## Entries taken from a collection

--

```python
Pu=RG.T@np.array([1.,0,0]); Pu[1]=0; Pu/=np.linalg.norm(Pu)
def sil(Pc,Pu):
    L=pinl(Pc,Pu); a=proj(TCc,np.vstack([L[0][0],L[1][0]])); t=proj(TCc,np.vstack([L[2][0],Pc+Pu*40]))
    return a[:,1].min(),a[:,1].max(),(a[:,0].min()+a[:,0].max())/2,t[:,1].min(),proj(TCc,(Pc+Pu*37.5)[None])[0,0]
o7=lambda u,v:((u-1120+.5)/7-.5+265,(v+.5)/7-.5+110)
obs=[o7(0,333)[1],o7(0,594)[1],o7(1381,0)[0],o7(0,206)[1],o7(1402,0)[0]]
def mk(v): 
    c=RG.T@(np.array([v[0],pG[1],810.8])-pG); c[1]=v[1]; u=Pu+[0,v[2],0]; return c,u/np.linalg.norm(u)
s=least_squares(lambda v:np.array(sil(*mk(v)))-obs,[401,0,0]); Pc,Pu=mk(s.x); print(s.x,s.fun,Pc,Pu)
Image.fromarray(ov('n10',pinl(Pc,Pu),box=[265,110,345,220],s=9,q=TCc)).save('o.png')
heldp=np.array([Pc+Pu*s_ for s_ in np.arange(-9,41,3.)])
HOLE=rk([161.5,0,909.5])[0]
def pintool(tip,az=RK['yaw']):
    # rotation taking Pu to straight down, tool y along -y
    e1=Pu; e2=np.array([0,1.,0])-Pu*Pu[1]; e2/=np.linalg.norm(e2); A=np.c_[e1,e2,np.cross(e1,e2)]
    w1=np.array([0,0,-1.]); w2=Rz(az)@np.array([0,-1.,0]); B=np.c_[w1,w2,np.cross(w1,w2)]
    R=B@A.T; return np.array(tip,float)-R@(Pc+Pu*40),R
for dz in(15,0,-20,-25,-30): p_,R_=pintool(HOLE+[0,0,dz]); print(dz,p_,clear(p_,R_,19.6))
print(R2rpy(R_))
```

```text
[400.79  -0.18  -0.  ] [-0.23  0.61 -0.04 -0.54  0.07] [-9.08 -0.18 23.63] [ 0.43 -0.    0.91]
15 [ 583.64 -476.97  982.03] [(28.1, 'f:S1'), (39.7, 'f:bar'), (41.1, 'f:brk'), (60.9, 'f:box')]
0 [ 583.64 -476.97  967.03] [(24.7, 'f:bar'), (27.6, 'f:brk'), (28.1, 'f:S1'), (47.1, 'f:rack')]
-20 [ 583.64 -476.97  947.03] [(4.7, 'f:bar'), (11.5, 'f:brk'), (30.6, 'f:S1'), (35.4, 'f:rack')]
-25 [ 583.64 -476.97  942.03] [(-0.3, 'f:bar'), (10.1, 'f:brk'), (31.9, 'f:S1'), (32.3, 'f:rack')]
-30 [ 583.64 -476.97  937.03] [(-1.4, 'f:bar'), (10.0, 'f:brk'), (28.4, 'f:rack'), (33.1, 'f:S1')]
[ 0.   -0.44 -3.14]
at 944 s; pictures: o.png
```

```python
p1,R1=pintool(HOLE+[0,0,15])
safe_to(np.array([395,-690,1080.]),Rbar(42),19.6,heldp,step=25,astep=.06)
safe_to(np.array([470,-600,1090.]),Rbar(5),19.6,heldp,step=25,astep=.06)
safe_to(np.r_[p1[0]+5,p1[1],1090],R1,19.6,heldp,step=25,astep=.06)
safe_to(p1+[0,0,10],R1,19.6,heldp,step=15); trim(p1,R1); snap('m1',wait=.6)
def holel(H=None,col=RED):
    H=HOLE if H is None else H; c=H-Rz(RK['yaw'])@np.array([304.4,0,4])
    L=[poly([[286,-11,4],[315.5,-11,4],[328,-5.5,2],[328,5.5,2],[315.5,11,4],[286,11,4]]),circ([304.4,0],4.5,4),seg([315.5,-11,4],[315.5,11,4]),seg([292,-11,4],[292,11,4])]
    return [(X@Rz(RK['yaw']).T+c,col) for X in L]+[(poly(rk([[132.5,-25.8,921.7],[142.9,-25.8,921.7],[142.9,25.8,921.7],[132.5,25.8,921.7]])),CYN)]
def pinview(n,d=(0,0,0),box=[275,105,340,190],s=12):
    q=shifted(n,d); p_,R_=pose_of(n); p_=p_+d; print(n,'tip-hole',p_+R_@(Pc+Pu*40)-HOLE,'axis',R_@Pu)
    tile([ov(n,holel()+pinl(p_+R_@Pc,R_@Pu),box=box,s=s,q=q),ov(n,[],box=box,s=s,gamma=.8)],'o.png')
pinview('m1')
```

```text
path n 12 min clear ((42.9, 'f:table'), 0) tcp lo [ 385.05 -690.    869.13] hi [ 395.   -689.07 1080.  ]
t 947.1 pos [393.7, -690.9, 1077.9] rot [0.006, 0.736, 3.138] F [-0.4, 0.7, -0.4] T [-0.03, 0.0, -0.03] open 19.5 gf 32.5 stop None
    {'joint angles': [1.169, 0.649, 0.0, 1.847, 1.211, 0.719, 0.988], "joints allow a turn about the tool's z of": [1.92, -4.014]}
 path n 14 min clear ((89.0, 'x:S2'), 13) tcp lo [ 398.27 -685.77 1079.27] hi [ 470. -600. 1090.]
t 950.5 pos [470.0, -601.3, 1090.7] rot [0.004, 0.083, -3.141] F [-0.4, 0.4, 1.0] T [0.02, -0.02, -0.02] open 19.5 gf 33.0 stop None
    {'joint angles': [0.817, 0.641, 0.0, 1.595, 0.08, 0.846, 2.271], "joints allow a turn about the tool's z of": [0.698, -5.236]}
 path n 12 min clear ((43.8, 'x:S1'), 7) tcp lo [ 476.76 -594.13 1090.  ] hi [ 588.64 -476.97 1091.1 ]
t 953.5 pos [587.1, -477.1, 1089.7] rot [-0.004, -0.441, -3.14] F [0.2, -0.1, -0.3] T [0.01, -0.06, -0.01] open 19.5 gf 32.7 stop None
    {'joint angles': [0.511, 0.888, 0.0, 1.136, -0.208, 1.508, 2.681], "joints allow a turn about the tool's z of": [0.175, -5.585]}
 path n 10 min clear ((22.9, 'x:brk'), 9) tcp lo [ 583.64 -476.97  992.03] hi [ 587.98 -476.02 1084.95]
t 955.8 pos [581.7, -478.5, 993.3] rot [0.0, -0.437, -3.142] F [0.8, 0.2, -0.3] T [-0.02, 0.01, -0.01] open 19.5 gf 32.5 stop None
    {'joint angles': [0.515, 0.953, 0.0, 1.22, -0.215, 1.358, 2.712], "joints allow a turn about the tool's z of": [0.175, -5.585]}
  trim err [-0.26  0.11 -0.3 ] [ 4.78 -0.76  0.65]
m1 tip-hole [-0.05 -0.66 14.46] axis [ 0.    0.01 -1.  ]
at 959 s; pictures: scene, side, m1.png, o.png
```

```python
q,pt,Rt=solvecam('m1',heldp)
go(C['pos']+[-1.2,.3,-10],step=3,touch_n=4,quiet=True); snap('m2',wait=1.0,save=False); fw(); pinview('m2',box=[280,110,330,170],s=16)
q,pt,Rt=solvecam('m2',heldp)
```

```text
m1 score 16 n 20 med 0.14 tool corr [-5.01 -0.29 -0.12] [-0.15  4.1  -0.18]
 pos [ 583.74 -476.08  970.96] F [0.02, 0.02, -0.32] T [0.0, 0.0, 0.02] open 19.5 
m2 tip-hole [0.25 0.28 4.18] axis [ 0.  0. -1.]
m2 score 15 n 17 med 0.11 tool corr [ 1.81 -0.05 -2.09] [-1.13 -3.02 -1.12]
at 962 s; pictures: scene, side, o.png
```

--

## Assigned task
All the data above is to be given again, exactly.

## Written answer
```python
Pu=RG.T@np.array([1.,0,0]); Pu[1]=0; Pu/=np.linalg.norm(Pu)
def sil(Pc,Pu):
    L=pinl(Pc,Pu); a=proj(TCc,np.vstack([L[0][0],L[1][0]])); t=proj(TCc,np.vstack([L[2][0],Pc+Pu*40]))
    return a[:,1].min(),a[:,1].max(),(a[:,0].min()+a[:,0].max())/2,t[:,1].min(),proj(TCc,(Pc+Pu*37.5)[None])[0,0]
o7=lambda u,v:((u-1120+.5)/7-.5+265,(v+.5)/7-.5+110)
obs=[o7(0,333)[1],o7(0,594)[1],o7(1381,0)[0],o7(0,206)[1],o7(1402,0)[0]]
def mk(v): 
    c=RG.T@(np.array([v[0],pG[1],810.8])-pG); c[1]=v[1]; u=Pu+[0,v[2],0]; return c,u/np.linalg.norm(u)
s=least_squares(lambda v:np.array(sil(*mk(v)))-obs,[401,0,0]); Pc,Pu=mk(s.x); print(s.x,s.fun,Pc,Pu)
Image.fromarray(ov('n10',pinl(Pc,Pu),box=[265,110,345,220],s=9,q=TCc)).save('o.png')
heldp=np.array([Pc+Pu*s_ for s_ in np.arange(-9,41,3.)])
HOLE=rk([161.5,0,909.5])[0]
def pintool(tip,az=RK['yaw']):
    # rotation taking Pu to straight down, tool y along -y
    e1=Pu; e2=np.array([0,1.,0])-Pu*Pu[1]; e2/=np.linalg.norm(e2); A=np.c_[e1,e2,np.cross(e1,e2)]
    w1=np.array([0,0,-1.]); w2=Rz(az)@np.array([0,-1.,0]); B=np.c_[w1,w2,np.cross(w1,w2)]
    R=B@A.T; return np.array(tip,float)-R@(Pc+Pu*40),R
for dz in(15,0,-20,-25,-30): p_,R_=pintool(HOLE+[0,0,dz]); print(dz,p_,clear(p_,R_,19.6))
print(R2rpy(R_))
```

```text
[400.79  -0.18  -0.  ] [-0.23  0.61 -0.04 -0.54  0.07] [-9.08 -0.18 23.63] [ 0.43 -0.    0.91]
15 [ 583.64 -476.97  982.03] [(28.1, 'f:S1'), (39.7, 'f:bar'), (41.1, 'f:brk'), (60.9, 'f:box')]
0 [ 583.64 -476.97  967.03] [(24.7, 'f:bar'), (27.6, 'f:brk'), (28.1, 'f:S1'), (47.1, 'f:rack')]
-20 [ 583.64 -476.97  947.03] [(4.7, 'f:bar'), (11.5, 'f:brk'), (30.6, 'f:S1'), (35.4, 'f:rack')]
-25 [ 583.64 -476.97  942.03] [(-0.3, 'f:bar'), (10.1, 'f:brk'), (31.9, 'f:S1'), (32.3, 'f:rack')]
-30 [ 583.64 -476.97  937.03] [(-1.4, 'f:bar'), (10.0, 'f:brk'), (28.4, 'f:rack'), (33.1, 'f:S1')]
[ 0.   -0.44 -3.14]
at 944 s; pictures: o.png
```

```python
p1,R1=pintool(HOLE+[0,0,15])
safe_to(np.array([395,-690,1080.]),Rbar(42),19.6,heldp,step=25,astep=.06)
safe_to(np.array([470,-600,1090.]),Rbar(5),19.6,heldp,step=25,astep=.06)
safe_to(np.r_[p1[0]+5,p1[1],1090],R1,19.6,heldp,step=25,astep=.06)
safe_to(p1+[0,0,10],R1,19.6,heldp,step=15); trim(p1,R1); snap('m1',wait=.6)
def holel(H=None,col=RED):
    H=HOLE if H is None else H; c=H-Rz(RK['yaw'])@np.array([304.4,0,4])
    L=[poly([[286,-11,4],[315.5,-11,4],[328,-5.5,2],[328,5.5,2],[315.5,11,4],[286,11,4]]),circ([304.4,0],4.5,4),seg([315.5,-11,4],[315.5,11,4]),seg([292,-11,4],[292,11,4])]
    return [(X@Rz(RK['yaw']).T+c,col) for X in L]+[(poly(rk([[132.5,-25.8,921.7],[142.9,-25.8,921.7],[142.9,25.8,921.7],[132.5,25.8,921.7]])),CYN)]
def pinview(n,d=(0,0,0),box=[275,105,340,190],s=12):
    q=shifted(n,d); p_,R_=pose_of(n); p_=p_+d; print(n,'tip-hole',p_+R_@(Pc+Pu*40)-HOLE,'axis',R_@Pu)
    tile([ov(n,holel()+pinl(p_+R_@Pc,R_@Pu),box=box,s=s,q=q),ov(n,[],box=box,s=s,gamma=.8)],'o.png')
pinview('m1')
```

```text
path n 12 min clear ((42.9, 'f:table'), 0) tcp lo [ 385.05 -690.    869.13] hi [ 395.   -689.07 1080.  ]
t 947.1 pos [393.7, -690.9, 1077.9] rot [0.006, 0.736, 3.138] F [-0.4, 0.7, -0.4] T [-0.03, 0.0, -0.03] open 19.5 gf 32.5 stop None
    {'joint angles': [1.169, 0.649, 0.0, 1.847, 1.211, 0.719, 0.988], "joints allow a turn about the tool's z of": [1.92, -4.014]}
 path n 14 min clear ((89.0, 'x:S2'), 13) tcp lo [ 398.27 -685.77 1079.27] hi [ 470. -600. 1090.]
t 950.5 pos [470.0, -601.3, 1090.7] rot [0.004, 0.083, -3.141] F [-0.4, 0.4, 1.0] T [0.02, -0.02, -0.02] open 19.5 gf 33.0 stop None
    {'joint angles': [0.817, 0.641, 0.0, 1.595, 0.08, 0.846, 2.271], "joints allow a turn about the tool's z of": [0.698, -5.236]}
 path n 12 min clear ((43.8, 'x:S1'), 7) tcp lo [ 476.76 -594.13 1090.  ] hi [ 588.64 -476.97 1091.1 ]
t 953.5 pos [587.1, -477.1, 1089.7] rot [-0.004, -0.441, -3.14] F [0.2, -0.1, -0.3] T [0.01, -0.06, -0.01] open 19.5 gf 32.7 stop None
    {'joint angles': [0.511, 0.888, 0.0, 1.136, -0.208, 1.508, 2.681], "joints allow a turn about the tool's z of": [0.175, -5.585]}
 path n 10 min clear ((22.9, 'x:brk'), 9) tcp lo [ 583.64 -476.97  992.03] hi [ 587.98 -476.02 1084.95]
t 955.8 pos [581.7, -478.5, 993.3] rot [0.0, -0.437, -3.142] F [0.8, 0.2, -0.3] T [-0.02, 0.01, -0.01] open 19.5 gf 32.5 stop None
    {'joint angles': [0.515, 0.953, 0.0, 1.22, -0.215, 1.358, 2.712], "joints allow a turn about the tool's z of": [0.175, -5.585]}
  trim err [-0.26  0.11 -0.3 ] [ 4.78 -0.76  0.65]
m1 tip-hole [-0.05 -0.66 14.46] axis [ 0.    0.01 -1.  ]
at 959 s; pictures: scene, side, m1.png, o.png
```

```python
q,pt,Rt=solvecam('m1',heldp)
go(C['pos']+[-1.2,.3,-10],step=3,touch_n=4,quiet=True); snap('m2',wait=1.0,save=False); fw(); pinview('m2',box=[280,110,330,170],s=16)
q,pt,Rt=solvecam('m2',heldp)
```

```text
m1 score 16 n 20 med 0.14 tool corr [-5.01 -0.29 -0.12] [-0.15  4.1  -0.18]
 pos [ 583.74 -476.08  970.96] F [0.02, 0.02, -0.32] T [0.0, 0.0, 0.02] open 19.5 
m2 tip-hole [0.25 0.28 4.18] axis [ 0.  0. -1.]
m2 score 15 n 17 med 0.11 tool corr [ 1.81 -0.05 -2.09] [-1.13 -3.02 -1.12]
at 962 s; pictures: scene, side, o.png
```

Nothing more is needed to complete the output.